Рыжик приоткрыл один глаз, углядел на мне постельную принадлежность и повернулся ко мне задом, при этом умудрившись уместить поднос с едой на столик, а шмотки в кресло:
– Леди, – несчастным, тоненьким голоском сообщил он недоумевающей мне. – Вот ваш завтрак и одежда. Господа приказали выполнять любые ваши распоряжения, кроме возможности уйти из дома. Хозяева скоро будут, – и рванул из опочивальни с такой скоростью, как будто за ним черти по пятам гнались.
– Если это арест! – крикнула я ему вслед, радостно бросаясь к одежде. – То я против! А если охрана окружающей среды, то еще потерплю!
Вся вне себя от счастья, что могу прикрыть свою стройную обнаженность, наведалась в ванную комнату при спальне.
И даже умилилась. Вместо унитаза предлагался чуть ли не натуральный трон. Принцип действия системы не скажу, но противно не пахло.
В этом же закутке была ванна на медных львиных лапах и странная система водопровода. Пока я доперла какой кран нужно крутить и когда, то приняла контрастный душ, потом порадовала себя и всех, кто будет это убирать душем Шарко. Так что в сущности к концу обучения пользования местной сантехникой была мокрая и чистая.
– И каковы местные моды? – сунула я любопытный нос в стопку вещей. Там кстати обнаружилось мое личное нижнее белье, чистое и похоже даже отутюженное. Счастье, что не накрахмаленное.
Одевшись в предложенное, я вернулась в спальню и подошла к двери гардеробной. Там у них стояло вполне пристойное зеркало – оно было не стеклянное, но и не металлическое, с радужной каемкой по краям. Пожала плечами: опять неизвестные технологии?

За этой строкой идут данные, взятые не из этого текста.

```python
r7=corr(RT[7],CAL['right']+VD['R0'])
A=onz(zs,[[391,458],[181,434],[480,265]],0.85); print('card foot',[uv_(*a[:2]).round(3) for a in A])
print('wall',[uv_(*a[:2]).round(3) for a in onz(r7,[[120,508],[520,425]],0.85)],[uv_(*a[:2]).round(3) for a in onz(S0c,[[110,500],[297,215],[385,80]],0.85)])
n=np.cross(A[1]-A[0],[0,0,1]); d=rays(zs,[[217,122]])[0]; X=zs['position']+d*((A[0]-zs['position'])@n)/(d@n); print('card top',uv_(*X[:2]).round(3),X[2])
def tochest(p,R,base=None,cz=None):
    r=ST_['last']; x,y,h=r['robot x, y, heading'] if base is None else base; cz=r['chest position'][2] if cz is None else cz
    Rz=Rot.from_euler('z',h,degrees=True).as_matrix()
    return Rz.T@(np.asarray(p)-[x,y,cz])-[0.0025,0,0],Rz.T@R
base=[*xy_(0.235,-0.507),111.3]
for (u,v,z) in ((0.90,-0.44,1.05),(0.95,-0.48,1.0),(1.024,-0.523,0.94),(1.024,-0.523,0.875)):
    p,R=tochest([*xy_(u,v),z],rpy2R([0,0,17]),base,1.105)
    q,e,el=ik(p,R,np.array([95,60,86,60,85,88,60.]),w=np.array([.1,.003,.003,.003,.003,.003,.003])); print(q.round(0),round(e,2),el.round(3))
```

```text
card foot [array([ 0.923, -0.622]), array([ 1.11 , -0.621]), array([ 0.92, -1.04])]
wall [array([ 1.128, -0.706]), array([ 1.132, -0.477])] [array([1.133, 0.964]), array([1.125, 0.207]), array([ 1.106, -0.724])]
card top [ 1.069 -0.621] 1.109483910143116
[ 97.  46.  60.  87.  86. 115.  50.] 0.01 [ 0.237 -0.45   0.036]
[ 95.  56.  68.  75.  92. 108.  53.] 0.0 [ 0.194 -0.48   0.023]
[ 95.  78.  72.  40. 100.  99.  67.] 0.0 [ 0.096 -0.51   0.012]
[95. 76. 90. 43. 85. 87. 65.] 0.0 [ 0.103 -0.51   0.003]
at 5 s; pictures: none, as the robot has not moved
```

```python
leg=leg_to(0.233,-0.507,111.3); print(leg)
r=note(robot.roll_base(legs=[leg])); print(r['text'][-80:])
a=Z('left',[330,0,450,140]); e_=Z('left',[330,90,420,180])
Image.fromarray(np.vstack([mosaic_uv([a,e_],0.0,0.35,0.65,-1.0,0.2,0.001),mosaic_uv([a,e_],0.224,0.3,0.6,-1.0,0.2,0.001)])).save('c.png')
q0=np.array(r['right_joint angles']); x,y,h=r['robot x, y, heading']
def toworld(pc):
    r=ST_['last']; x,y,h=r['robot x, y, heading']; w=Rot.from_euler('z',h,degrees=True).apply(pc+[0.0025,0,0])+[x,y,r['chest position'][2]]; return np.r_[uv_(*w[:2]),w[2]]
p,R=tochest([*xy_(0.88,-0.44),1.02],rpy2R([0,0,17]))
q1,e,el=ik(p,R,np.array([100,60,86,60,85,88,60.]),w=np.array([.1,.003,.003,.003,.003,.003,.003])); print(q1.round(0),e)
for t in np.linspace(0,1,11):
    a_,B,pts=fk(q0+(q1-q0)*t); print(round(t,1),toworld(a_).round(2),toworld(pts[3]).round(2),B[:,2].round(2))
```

Технологии там, или нет – ничто не помешало мне как следует рассмотреть свой новый внешний облик.
Из зеркала на меня смотрела русоволосая девушка, высокая и стройная. Костюм – полупрозрачная шелковая изумрудно-зеленая туника с шароварами и распашной внизу длинный то ли жилет, то ли кафтан, более темного зеленого колера. Высоту груди подчеркивает интересный крой нижней рубахи и удачно размещенное декольте кафтана без рукавов. Широкие манжеты и прозрачные рукава делают их тонкими и невесомыми. Очень удачно подчеркнута талия. Жаль ноги босые. Я пошевелила пальцами.
Что-то заставило меня перевести взгляд наверх и еще раз посмотреть себе в лицо.
– Мама! – заорала я, увидев во что превратились мои глаза. – А-а-а! – потерла зеркало. Все тоже самое! – А-а-а-а!
– Что случилось? – с топотом и грохотом в спальню ввалились обеспокоенные временные мужья со странными световыми указками.
Как только увидели, что я блажу в одиночестве – как лучи мгновенно исчезли, а рукоятки заняли места на поясах. Прикольные штучки. Мой старый приятель Максик, геймер и профессиональный бездельник, сказал бы – 'световые мечи' и помянул Люка с Йодой!
– Магдалена! – повысил голос растрепанный и злой Филлипэ, пока Эмилио методично обследовал комнату, заглядывая в каждый угол. – Почему ты орешь?
– Вы что со мной сделали? – рявкнула я, подбоченясь.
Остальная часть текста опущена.